Refuseniks
The Jews of Hope: The Plight of Soviet Jewry Today
Martin Gilbert
Macmillan £8.95
The Yugoslav dissident socialist, Milovan Djilas, once commented that since they are pervaded by the spirit of internationalism, the Jews are doomed to be persecuted whenever a regime isolates itself. Martin Gilbert’s book shows that this dictum remains unchanged.
Under the late Yuri Andropov, the oppression of the Jewish movement in the USSR became harsher despite the flaunted belief that the former KGB chief was the vigorous apostle of change. Although 400,000 Jews indicated that they wished to leave, the Kremlin granted a paltry 1,300 exit visas in 1983. As Andropov’s star rose in ascendency, the emigration rate decreased accordingly. Neither did the megaphone war between the superpowers help, as Colonel Lev Ovsishcher, a Red Army veteran and refusenik since 1970, makes clear, “There must be made some steps among the nations’ leaders to avert a new war. I believe that then Jewish emigration will begin again.”
Gilbert’s book is the detailed record of a brief visit to the refusenik community Iasi, year. By allowing the Soviet Jews to speak for themselves, a personalised testimony of persecution, harassment and frustration is catalogued. In the absence of free emigration and enforced dismissal from work, seminars covering a panoply of subjects were instituted by the refuseniks to fill the aimless limbo they inhabit. As Gilbert learned from the Jews in Moscow, even this proved too much for the KGB to cope with. Soon the scientist Brailovsky earned five years exile in Kazakhstan while the Hebraist Iosif Begun received another twelve years at his third trial for services rendered to Jewish culture. So many in this book have waited a decade or more simply to leave. The list of official excuses for refusals is endless.
Even family reunification is an insufficient reason. Viktor Barshevski was brought up in an orphanage in the mistaken belief that his mother had been murdered by the Nazis. In 1979, he discovered that his mother was alive and well and living near Tel Aviv. Despite a separation of 40 years, the emigration authorities have four times denied Barshevski permission to leave.
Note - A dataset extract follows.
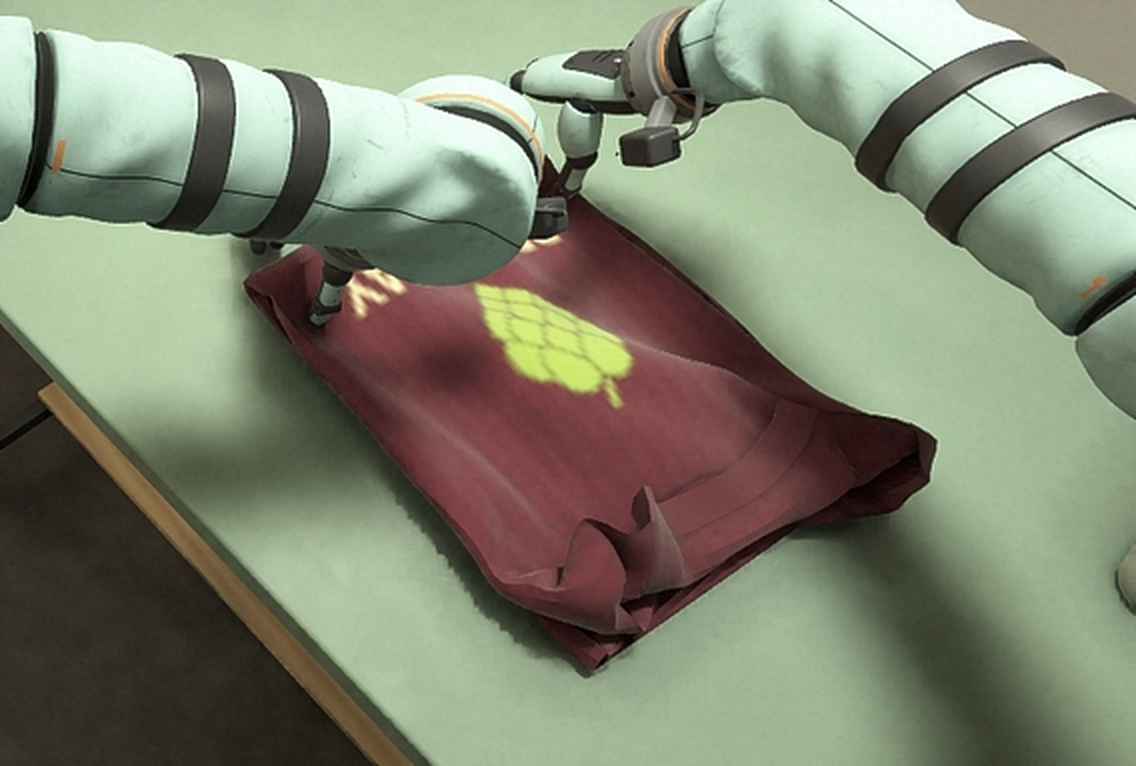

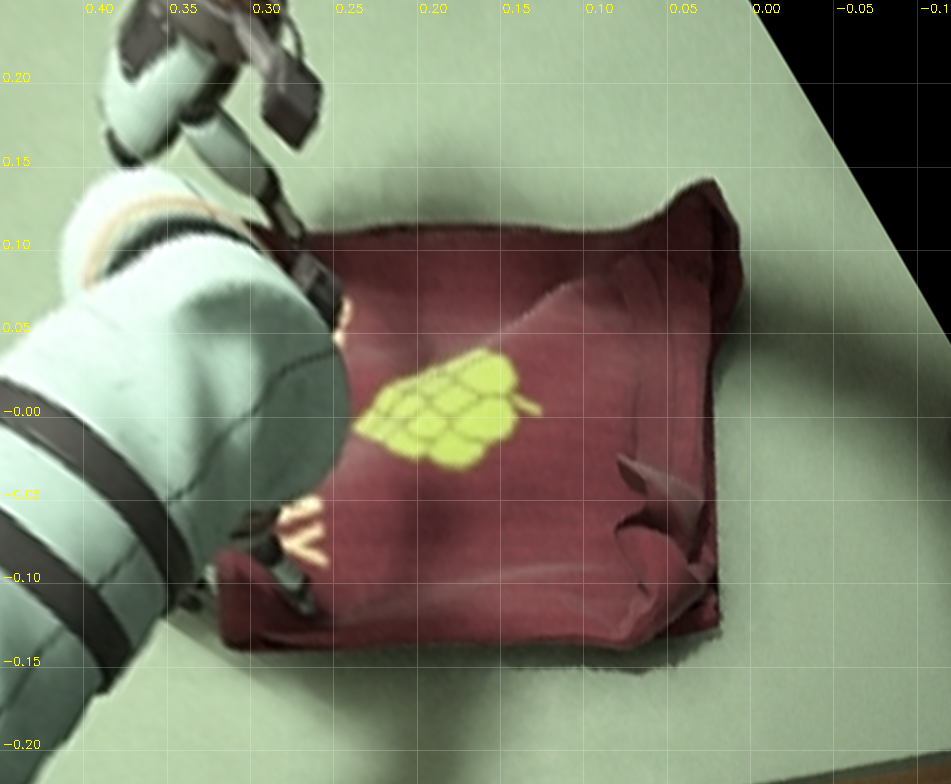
In an era when anti-Semitism is thought to be a fading obscenity Gilbert writes that the Leningrad history magazine, Neva, recently argued that the tsarist pogroms were nothing more than “zionist propaganda.” The massacres, according to Neva, actually arose because the Jews provoked the local peasantry. As in McCarthyite America, the use of a suitable label—in this case “zionist”—is a panacea to cover all ills. From the leaders of the Prague Spring to the unofficial Moscow Peace group, from the plotters of the Kennedy assassination to the supporters of Mao—all under the control of the “zionists.” In reality, the ordinary Soviet citizen makes little distinction between his Jewish neighbour and the conspiratorial efforts of these “zionists.” Such absurdities do not help to eradicate that ageless scourge of Old Russia—hatred of the Jews.
Although Gilbert casts himself in the role of a mere observer it is clear that he was deeply moved by all that he heard and witnessed. The experience is symptomatic of the symbiotic effect between western and Soviet Jewry. The former release upon their assimilated hosts the uninspected vaults of Jewish learning while the latter dictate for posterity the accumulated memory of the persecution of generations.
The inclusion of a couple of doubly exposed photographs must make this book unique. The bizarre superimposition of the refusenik Yuli Kosharovsky with scenes from the Henley Regatta may seem a trifle Pythonesque. The KGB confiscated hundreds of photographs at the end of the trip. Those unconnected with Soviet Jews were selectively returned, including by accident those strange shots.
It is disappointing that Gilbert, a noted historian, has made little attempt at analysing the Jewish problem in the USSR as opposed to merely reporting it. Even so, apart from occasional inaccuracies, this book serves as an important primer for the uninitiated.